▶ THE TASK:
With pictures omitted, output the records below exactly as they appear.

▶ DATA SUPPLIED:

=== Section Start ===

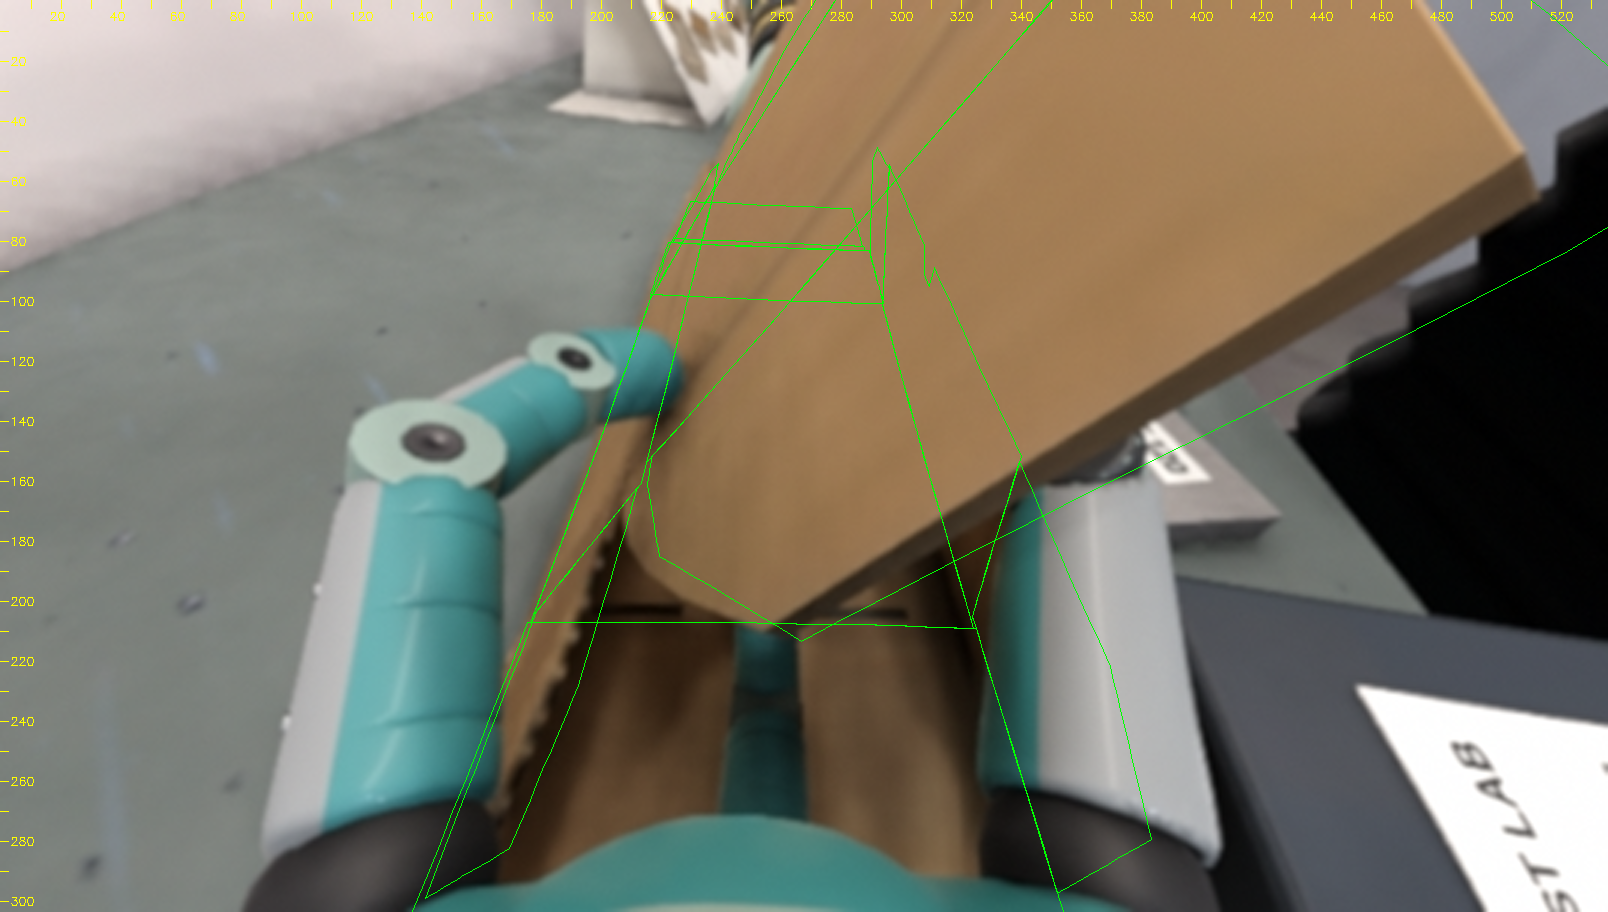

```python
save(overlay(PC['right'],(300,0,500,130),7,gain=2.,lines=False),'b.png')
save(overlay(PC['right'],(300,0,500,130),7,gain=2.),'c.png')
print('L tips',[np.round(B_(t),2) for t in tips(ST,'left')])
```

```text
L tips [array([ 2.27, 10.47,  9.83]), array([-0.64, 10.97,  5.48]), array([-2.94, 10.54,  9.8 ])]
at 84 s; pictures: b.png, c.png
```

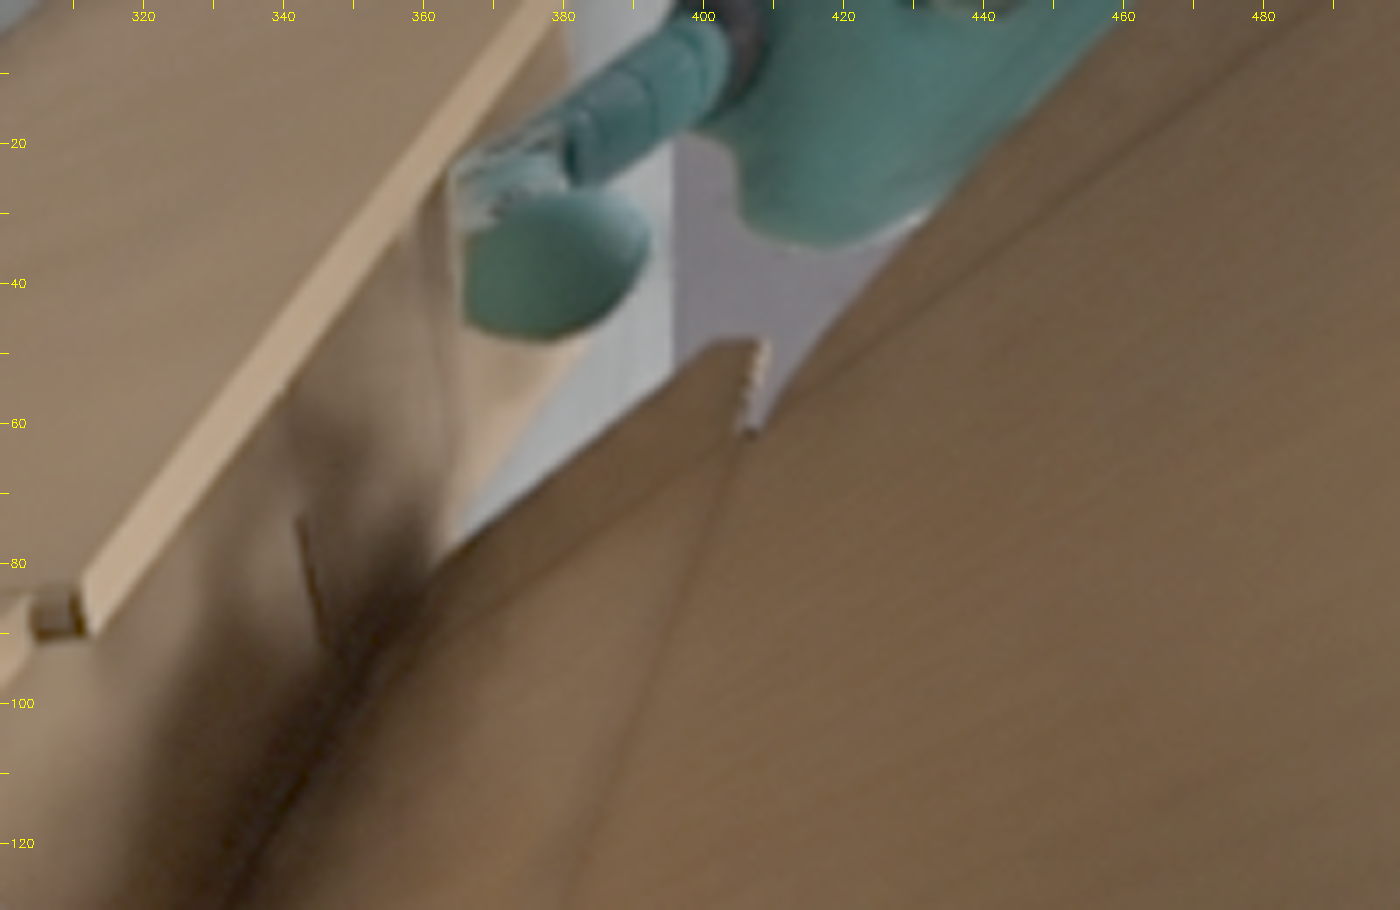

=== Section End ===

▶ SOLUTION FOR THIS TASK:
```python
save(overlay(PC['right'],(300,0,500,130),7,gain=2.,lines=False),'b.png')
save(overlay(PC['right'],(300,0,500,130),7,gain=2.),'c.png')
print('L tips',[np.round(B_(t),2) for t in tips(ST,'left')])
```

```text
L tips [array([ 2.27, 10.47,  9.83]), array([-0.64, 10.97,  5.48]), array([-2.94, 10.54,  9.8 ])]
at 84 s; pictures: b.png, c.png
```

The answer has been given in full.